It doesn't take much for someone to obtain private information. It can start with an e-mail, the swipe of a credit card or a familiar phone number showing up on your caller ID before you unwittingly wind up the victim of identity theft.
"Most people don't even know how it happened, and that's bad when you think about it," said Hale Guyer, a retired special investigator from northern Illinois.
For more than 32 years, Guyer worked with the Suburban Law Enforcement Academy at the College of DuPage, a community college in Glen Ellyn, Ill., and spent 10 years investigating computer crime, including identity theft and fraud.
"When you're going to jail under a warrant because someone opened up a checking account in your name (and flooded) the area with bad paper, that may be the first time you find out you've been victimized," he said.
Guyer will demonstrate the different ways anyone can become a victim of identity theft and computer crime and steps the public and law enforcement can take to combat identity theft at two programs hosted by the Central Peninsula Crime Stoppers and the Kenai chapter of the Alaska Peace Officers Association.
"Avoiding Identity Theft and other Computer Crimes" is a free presentation for the general public and will take place at 7 p.m. April 2 at Soldotna High School Auditorium.

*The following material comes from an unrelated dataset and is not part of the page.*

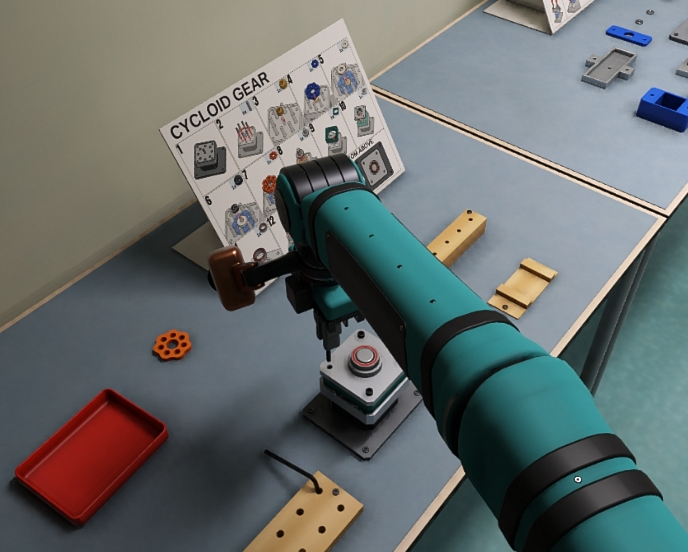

"Investigating Identity Theft and other Computer Crimes" will take place the from 9:30 a.m. to 3:30 p.m. April 3 at the Kenai Merit Inn. This program seeks to teach law enforcement and bank security officers and others how to respond to computer crime and the steps they need to take to successfully prosecute them.
Kalie Klaysmat, Crime Stoppers secretary and funding coordinator, said those wishing to attend the law enforcement presentation must register by March 25. The cost is $50.

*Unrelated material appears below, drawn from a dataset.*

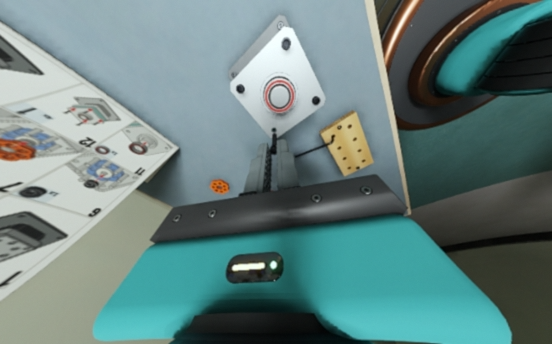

"Crime stoppers is doing this program to inform the community about the dangers of identity theft," Klaysmat said. "It seems to be more prevalent. (This program is) something people should be interested in."
In addition to demonstrating how identity thieves and phishers can steal private information, Guyer said he'll show the gadgets and equipment they use to obtain that information. Identity thieves often use battery-operated credit card skimmers to steal peoples' Social Security number and other information that's stored in that magnetic strip on the other side of a credit card. These devices about half the size of an old Zippo lighter, Guyer said are small enough to fit into a pocket and capable of storing as many as 600 credit card numbers.
"After you've done that, you can download all that onto your computer and have enough information to start charging things," he said. "People (will go), 'Well, OK, if this is how they're doing it, this is how I'm going to protect myself.'"
Most of the students Guyer teaches are in law enforcement. Prosecuting identity thefts, phishing schemes and other computer-related crimes is difficult because the Internet allows a certain degree of anonymity, and often the perpetrators are in another state or country.
The most common forms of phishing schemes are the ones that come out of Nigeria, Guyer said. Traditional frauds and scams have been around for a long time, he said, now they've graduated into the high-tech world, and it's easier not to get caught.
Guyer compared a phishing scheme or other form of computer crime to a bank robbery. State, local and federal law enforcement would be looking for him if he had robbed a bank, he said, and he might have only gotten away with $2,000.
"The odds are I'm going to be convicted of that crime. Every police officer can make that arrest, (it requires) no special training," he said. "That's the reason the bad guys are starting to go toward the technology. The payoff is a lot bigger and it takes specialized training for someone to catch you."
One of the main things Guyer wants to emphasize is that he's not going to use computer jargon to explain and demonstrate how folks can protect themselves from computer crime. He said he won't even use computer jargon for the law enforcement officers who attend his six-hour workshop.
"I make sure anybody can get information out of it," he said. "You do not have to have any kind of computer background to learn how the bad guys are doing things, how to present evidence and how to present the best possible case for prosecution. This is not training for geeks."